Историческая справка:
Многочисленные злоупотребления Особого отдела, возглавляемого Атарбековым, возмущали не только население. Самоуправство «железного Геворка», которого сравнивали с «восточным царьком», приобрело настолько скандальный характер, что его по ультимативному требованию Ударной коммунистической роты, во главе которой стоял большевик Аристов, отстранили от должности. Постановление об этом приняли в конце июля 1919 года, а 4 сентября того же года чекист под конвоем был доставлен в Москву. Его дело рассматривалось довольно долго. Специальная комиссия ЦК партии установила «преступность Атарбекова и других сотрудников Астраханского Особого отдела». Для окончательного приговора материал следствия передан в ЦК РКП(б). Спасли чекиста от наказания его покровители, главные по Кавказу у большевиков: Тер-Петросян (Камо), Орджоникидзе и Джугашвили (Сталин): они не только оправдали, но и повысили Атарбекова в должности. В 1920 году Атарбеков назначен начальником Особого отдела 9-й армии, затем занимал должности уполномоченного ВЧК в Кубано-Черноморской области и в Баку. С 1921 года — председатель Ревкома северных районов Армении, нарком почт и телеграфа Закавказья, заместитель наркома РКИ и член Президиума Закавказской партийной контрольной комиссии. Погиб 22 марта 1925 года в авиационной катастрофе около Тбилиси. В память об Атарбекове были названы улицы в Москве, Краснодаре, Сочи, Ростове-на-Дону, Астрахани и других городах. Его именем назван микрорайон Атарбеково в Сочи и Сторожевой корабль Каспийской военной флотилии.
В 1993 году улицу Атарбекова в Пятигорске переименовали в Широкую.


Всем остальным жертвам приказывали становиться на колени и вытягивать шеи. Согласно заключению Особой комиссии, «палачи были неумелые и не могли убивать с одного взмаха: каждого заложника ударяли раз по пять, а то и больше». Кроме того, меткости препятствовала темнота. Только один матрос рубил умело, и обреченные просили его, чтобы именно он нанес им смертельный удар. Некоторые стонали, но большинство умирало молча. Казнь длилась примерно с 11 часов вечера до глубокой ночи. За каждого казненного палачам выплачивалось по 10 рублей.

Наутро из могилы раздавались стоны заживо погребенных людей. Как показывал на следствии смотритель Обрезов, из одной ямы выглядывал, облокотившись на руки, один недобитый заложник, умолявший вытащить его из-под груды мертвых тел и дать воды. Его забросали землей.

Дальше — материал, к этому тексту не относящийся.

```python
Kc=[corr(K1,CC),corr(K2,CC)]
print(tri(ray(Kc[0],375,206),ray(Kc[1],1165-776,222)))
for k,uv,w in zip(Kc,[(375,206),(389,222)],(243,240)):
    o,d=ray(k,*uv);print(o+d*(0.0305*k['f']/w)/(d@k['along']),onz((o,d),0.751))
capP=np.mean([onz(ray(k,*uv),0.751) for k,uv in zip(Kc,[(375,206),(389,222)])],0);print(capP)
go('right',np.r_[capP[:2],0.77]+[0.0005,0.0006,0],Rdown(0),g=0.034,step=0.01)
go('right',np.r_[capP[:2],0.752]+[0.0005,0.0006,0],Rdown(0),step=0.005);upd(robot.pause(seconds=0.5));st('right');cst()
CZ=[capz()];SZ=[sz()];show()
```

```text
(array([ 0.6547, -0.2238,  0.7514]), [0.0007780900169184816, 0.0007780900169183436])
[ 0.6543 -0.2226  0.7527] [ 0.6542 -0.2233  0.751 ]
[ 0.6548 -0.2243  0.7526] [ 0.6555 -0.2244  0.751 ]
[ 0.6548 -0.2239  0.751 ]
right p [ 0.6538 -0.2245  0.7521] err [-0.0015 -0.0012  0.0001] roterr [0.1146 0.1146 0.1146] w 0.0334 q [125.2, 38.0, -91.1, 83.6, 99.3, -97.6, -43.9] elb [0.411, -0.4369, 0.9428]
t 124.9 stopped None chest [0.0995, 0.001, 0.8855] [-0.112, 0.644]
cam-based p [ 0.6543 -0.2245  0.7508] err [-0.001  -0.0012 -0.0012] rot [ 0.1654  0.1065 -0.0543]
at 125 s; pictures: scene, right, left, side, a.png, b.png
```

Сопоставлением рассказа с данными, добытыми при раскопке могилы 24 января 1919 года, удалось установить личность этого человека. Убитым оказался священник Иоанн Рябухин. Его труп был обнаружен в сидячем положении с поднятыми руками, будто он пытался выбраться.

Криминалистам удалось установить точную картину казни: у края ямы происходила рубка по головам и шеям приговоренных и беспорядочное забрасывание могилы убитыми и умирающими. В отношении отдельных трупов врачи-эксперты пришли к заключению, что они подвергались перед смертью побоям тупым оружием, а в некоторых случаях наносились увечья, как, например, отрубались носы, выбивались зубы, распарывался живот.

На фото: эксгумация жертв красного террора в Пятигорске. Февраль 1919 года.